D’ailleurs dans les commentaires, certains internautes accusent ouvertement le président ivoirien Alassane Ouattara et le président français Emmanuel Macron d’être à la manœuvre pour empêcher le Burkina Faso de prendre la présidence de l’UEMOA. En dépit des accusations portées contre Paris et Abidjan autour du franc CFA comme outil de financement du terrorisme, l’image présentée sur Facebook n’a aucun lien avec le Mali.

Une recherche par image inversée grâce à Google Images permet de constater qu’une page Facebook avait déjà publié cette photo le 13 juillet 2025, soit trois (3) jours avant que les pages pro-AES ne la détournent. L’image n’a pas été prise à Kidal mais en Côte d’Ivoire dans la localité de Mama. Elle fait partie d’un lot de trois images utilisées pour évoquer l’incendie d’un commerce.

« Un violent incendie a ravagé, hier samedi 12 juillet 2025, une boutique de marchandises diverses dans le village de Mama. L’alerte a été donnée vers 14h30, mobilisant les secours. Une équipe de Pompiers de Gagnoa est intervenue sur place vers 15h pour maîtriser les flammes. Malgré leurs efforts, le feu a causé d’importants dégâts » indique la dépêche partagée par l’Agence de Presse Régionale. Le texte précise ensuite que « le propriétaire, Adou Gérard, 29 ans, commerçant béninois, a déclaré avoir aperçu des cartons de liqueur s’enflammer dans sa boutique. Toutes ses tentatives pour éteindre le feu, aidé par des passants, ont échoué face à la rapidité de propagation ».
Ce drame est aussi relaté par L’infodrome qui précise que les faits se sont déroulés le 12 juillet 2025 à Mama avec un préjudice estimé à « sept millions de francs CFA de marchandises » et « un million de francs en espèces réduits en cendres ». Les billets de banque partiellement calcinés après l’incendie de la boutique à Mama sont ceux qui sont visibles sur l’image faussement attribuée à des terroristes à Kidal au Mali.

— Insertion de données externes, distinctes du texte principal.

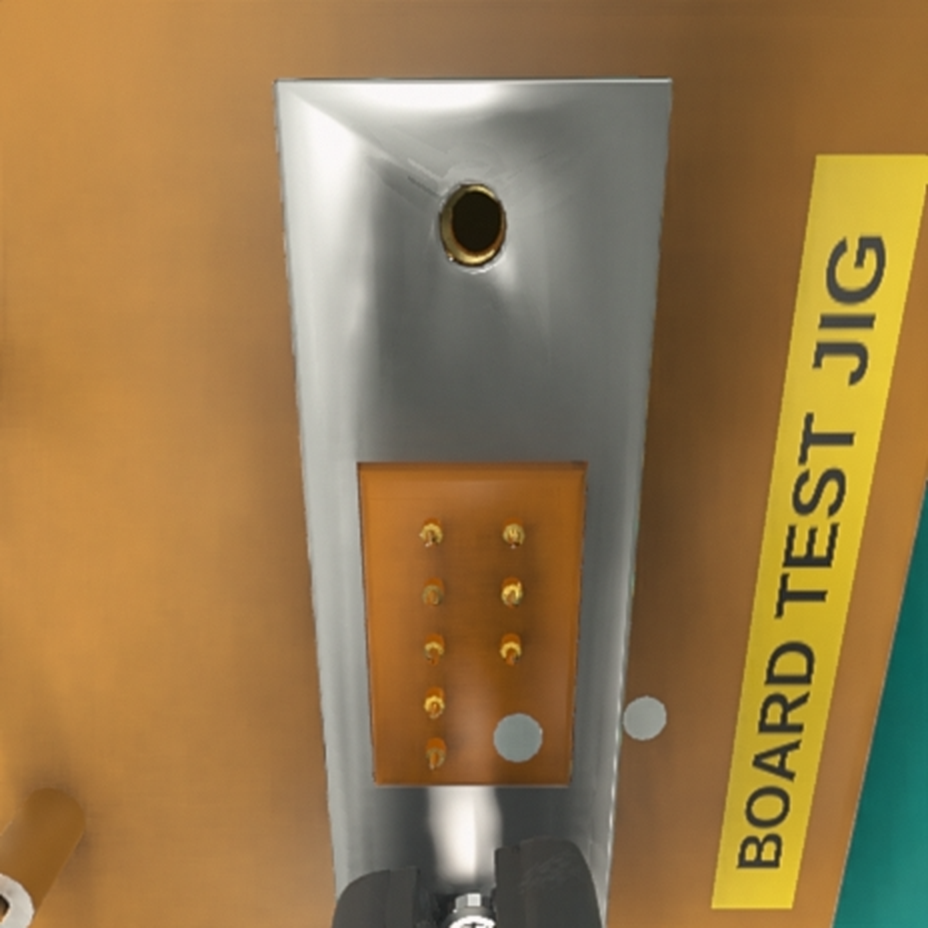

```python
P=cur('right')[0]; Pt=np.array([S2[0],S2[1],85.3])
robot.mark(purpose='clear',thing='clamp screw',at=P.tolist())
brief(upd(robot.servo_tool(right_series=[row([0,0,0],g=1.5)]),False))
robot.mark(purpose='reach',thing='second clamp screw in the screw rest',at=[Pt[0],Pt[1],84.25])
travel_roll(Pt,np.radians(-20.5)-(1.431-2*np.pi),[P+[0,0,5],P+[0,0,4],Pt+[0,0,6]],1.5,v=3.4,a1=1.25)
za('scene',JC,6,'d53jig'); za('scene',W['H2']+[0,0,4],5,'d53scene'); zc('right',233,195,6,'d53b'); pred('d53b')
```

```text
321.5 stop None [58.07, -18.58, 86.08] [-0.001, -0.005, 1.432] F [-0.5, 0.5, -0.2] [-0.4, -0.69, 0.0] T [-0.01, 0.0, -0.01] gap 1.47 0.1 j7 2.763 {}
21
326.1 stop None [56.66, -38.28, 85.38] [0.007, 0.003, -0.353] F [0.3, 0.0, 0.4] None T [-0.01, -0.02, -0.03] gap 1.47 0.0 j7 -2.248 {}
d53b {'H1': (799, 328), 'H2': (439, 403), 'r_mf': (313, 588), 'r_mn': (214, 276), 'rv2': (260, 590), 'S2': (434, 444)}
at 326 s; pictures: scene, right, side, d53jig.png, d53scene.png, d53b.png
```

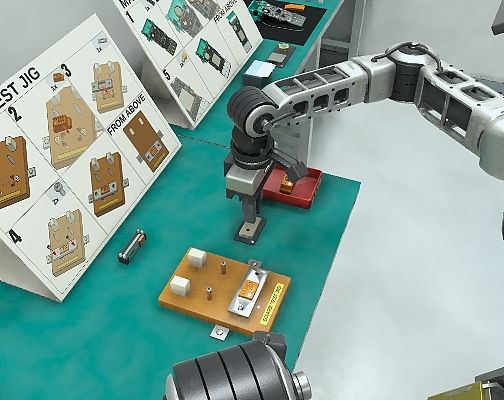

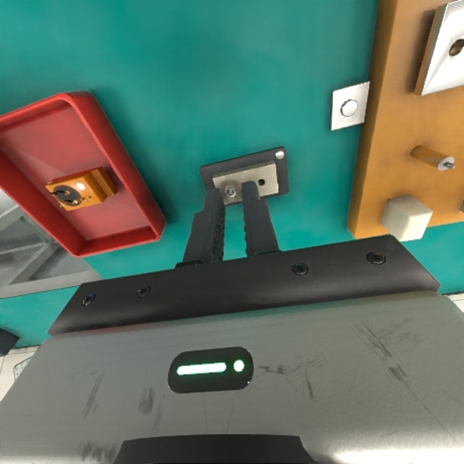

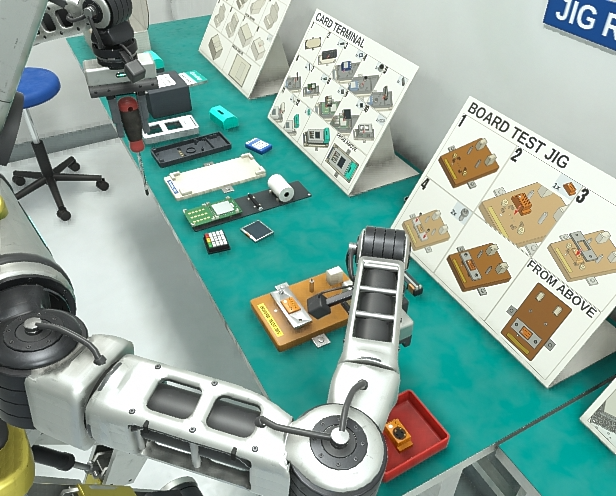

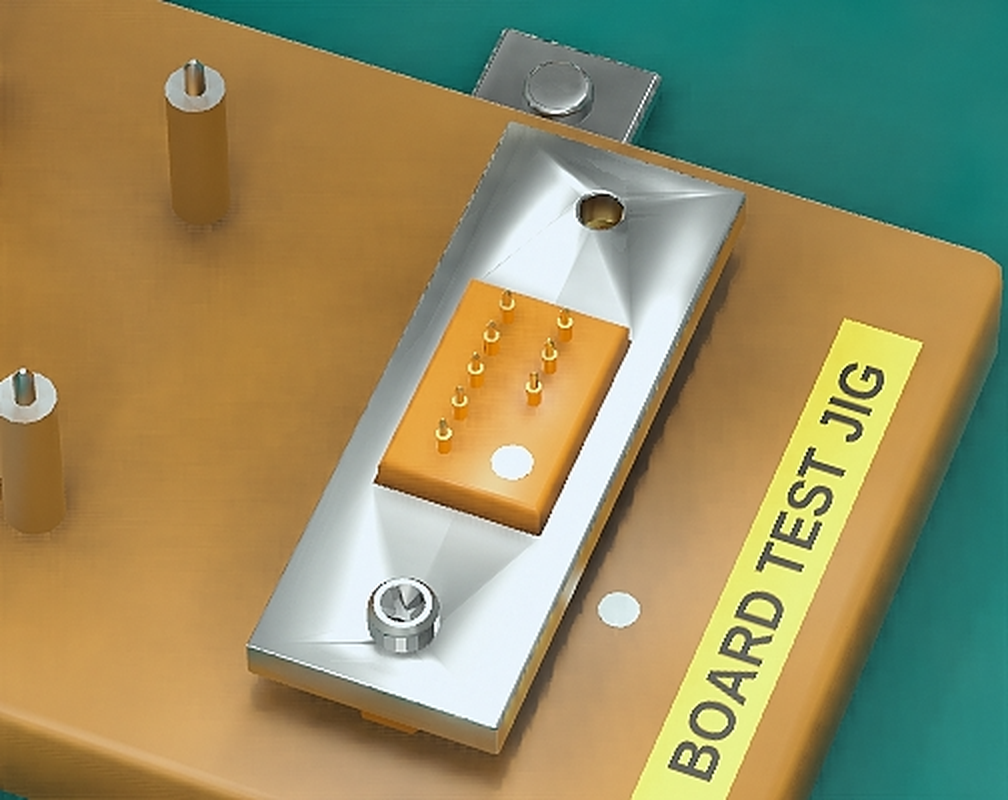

Des accusations de déstabilisation et de tentatives de coups d’Etat sont fréquemment portées contre la France et ses partenaires dans la sous-région ouest-africaine. L’idée est de les rendre responsables du chaos sécuritaire dans les pays membres de l’Alliance des Etats du Sahel (AES). Ce narratif est aussi alimenté par des affirmations faisant état de la capture de terroristes ayant en leur possession d’importantes quantité de billet de banque (franc CFA), preuve supplémentaire de l’implication de certains pays de la zone UEMOA dans le financement du terrorisme au Niger, Mali et Burkina Faso.